In June, President Obama kicked off a "United We Serve" initiative encouraging volunteer work, with an emphasis on interfaith projects, and culminating in a National Day of Service and Remembrance on Sept. 11.
One aspect of the initiative was to use existing Muslim-American networks and charities to further mobilize their communities to participate in service projects and work with people of other faiths.
Initially setting a goal of 1,000 service projects over the summer, Dalia Mogahed, executive director of the Gallup Center for Muslim Studies, who is also a member of the president's Advisory Council on Faith-Based and Neighborhood Partnerships, said the effort among Muslim-American groups multiplied into 3,000 projects -- the vast majority of which involved another faith community.
"We wanted to encourage people to get to know their neighbors and for their neighbors to get to know them, and I don't think there's anything as powerful as serving together to accomplish that," she said.
The emphasis on working with people of other faiths, she explained, stemmed from President Obama's speech to the Muslim world delivered in Cairo, Egypt, where he spoke of building bridges: "Around the world, we can turn dialogue into interfaith service, so bridges between peoples lead to action -- whether it is combating malaria in Africa, or providing relief after a natural disaster."
The results of the call to service also revealed another face of the Muslim community, Mogahed said.

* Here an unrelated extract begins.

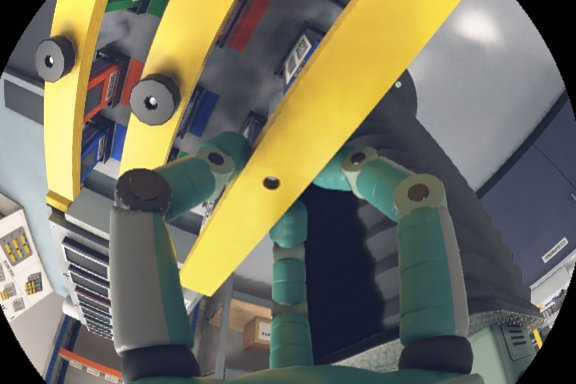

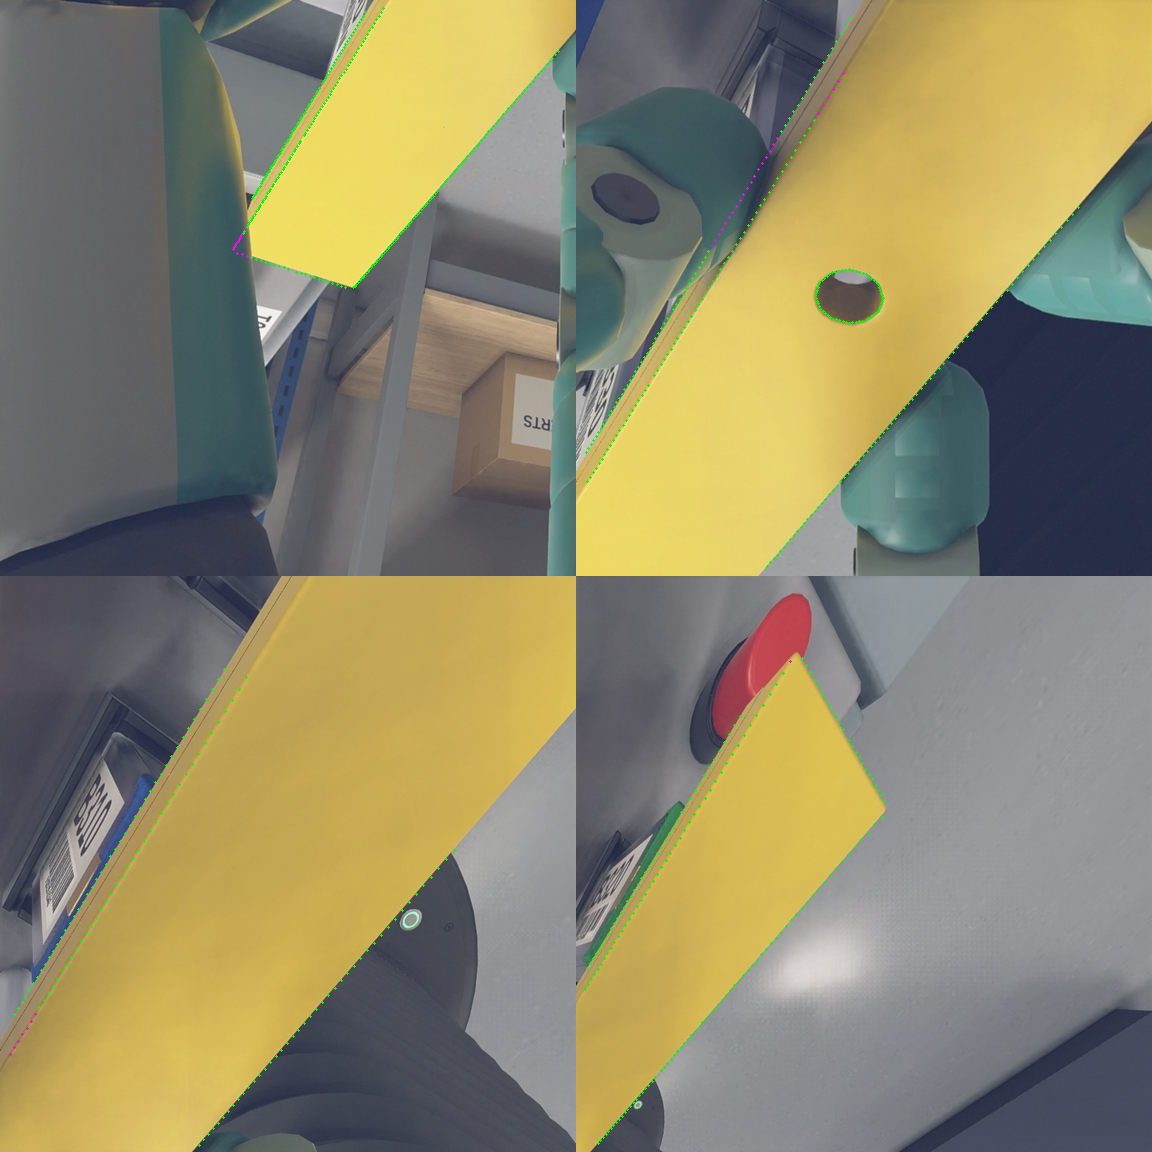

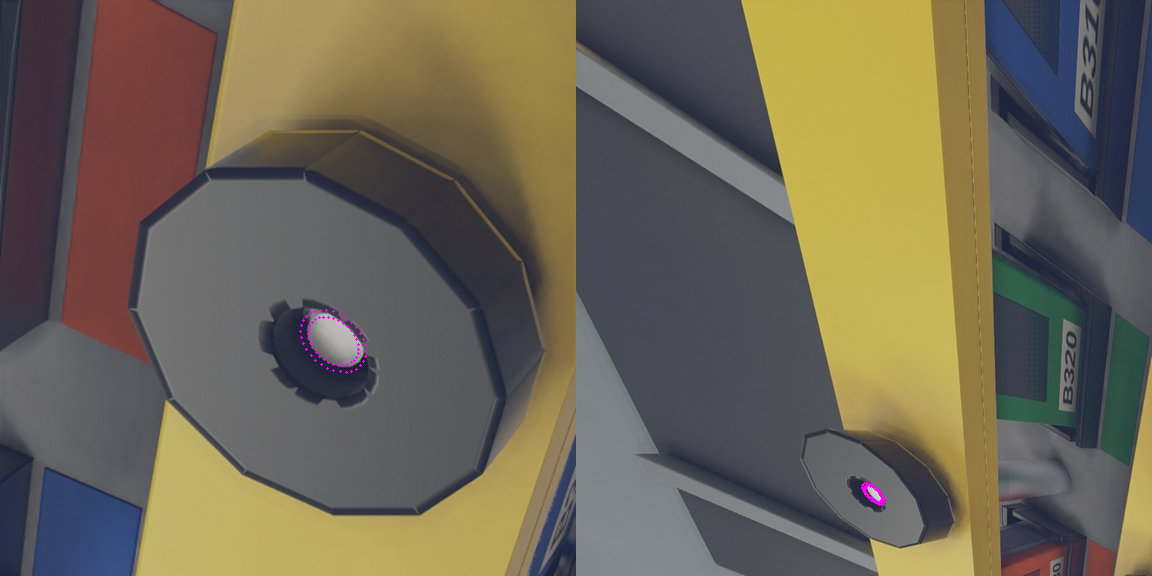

"I think that local communities perhaps saw a side of the Muslim-American community that isn't often reported on in the media -- them simply living out their faith," she said. "We found that in contrast to the popular perception of Muslim-Americans being religiously devout and therefore self-isolating, that it was in fact Islam's core message of serving the needy that was at the heart of this call to action."
In addition, according to Mogahed, the initiative helped draw out Muslim-Americans, many of whom had kept a low profile after the Sept. 11, 2001, terrorist attacks.
"It was a catalyst for Muslim-Americans to start to shed a feeling of being under siege, which is what many people said that they felt for the past eight years, and move to a place where they are engaged, active citizens, not only asking for acceptance but in fact uplifting others and helping to build our country," she said.
The initiative encouraged new participants in existing programs, such as free medical clinics staffed by doctors of different faiths offering their services to the uninsured, and sparked new projects that forged interfaith bonds.
For example, in Orlando, Fla., teams of Jewish, Hindu and evangelical Christian students participated in a national feeding program for the homeless, called Project Downtown, which is sponsored by the Muslim Students Association. Mogahed said one church pastor reported back to her that his students were so excited and moved by the experience that they plan to make the relationship a permanent one and continue the project.
The summer's call to service came at a time when Americans still widely consider Muslims to be the religious group that is most discriminated against. A Pew Research Center poll released Wednesday showed nearly 58 percent of adults feel Muslims face more discrimination than other religions. The poll, conducted in August, surveyed 2,010 adults across the country.
"I think that's what makes this response so significant, because despite challenges of discrimination and despite perhaps feeling that the public isn't necessarily looking at their community positively, that instead of isolating themselves in a defensive way, that they're doing exactly the opposite -- that they're reaching and actually helping people that might, if asked, say they actually have prejudice against Muslims," said Mogahed.
Since the Sept. 11 attacks, several groups have formed to promote cross-cultural understanding, such as Our Voices Together, which organized an event that brought together 30 musicians from different countries. Other groups foster economic development projects in other countries, such as the Safer World Fund, which supports clean water, education and health care programs in Afghanistan and Pakistan.
Eric Gardner, board member of Americans for Informed Democracy and data analysis adviser with the Georgetown Public Policy Institute, said citizen-to-citizen interaction around service projects can foster a sense of shared values, not only within a country but with those abroad.
"It's about showing a different face overseas and how important it is to have this citizen to citizen interaction," he said. "It can create a degree of solidarity [and] a possibility for the global community to have a sense of shared values. The greater the degree of communication and communication at different levels is a key element to that.
"Certainly on an anecdotal level, I think there is less baggage when citizens are working with citizens. It's a different type of interaction than governments working governments."
The U.S. service initiative has also gotten some positive play in the Arab media abroad, said Mogahed, for connecting Sept. 11 with service and unity, rather than the divisiveness it provoked for many Muslims in the beginning.
But amid the progress, some observers say more still needs to be done to improve religious and cultural awareness.
David Paine, president and founder of MyGoodDeed, one of the organizers of the 9/11 National Day of Service and Remembrance, said movement on the issue of cultural understanding depends on your perspective.
"If you're a 9/11 family member, I think there is a considerable awareness and understanding of the issues that people of other nations are facing today," he said. "On a broader level, in terms of the American public, I'm not sure if there is much of a change of our understanding of other cultures post 9/11."
Mogahed said what would help is increased education about the beliefs and norms of people of different faiths, and people just plain getting to know each other better. "We find in our research that if someone actually knows a member of another faith, they're much less likely to say they have prejudice against that group," she said.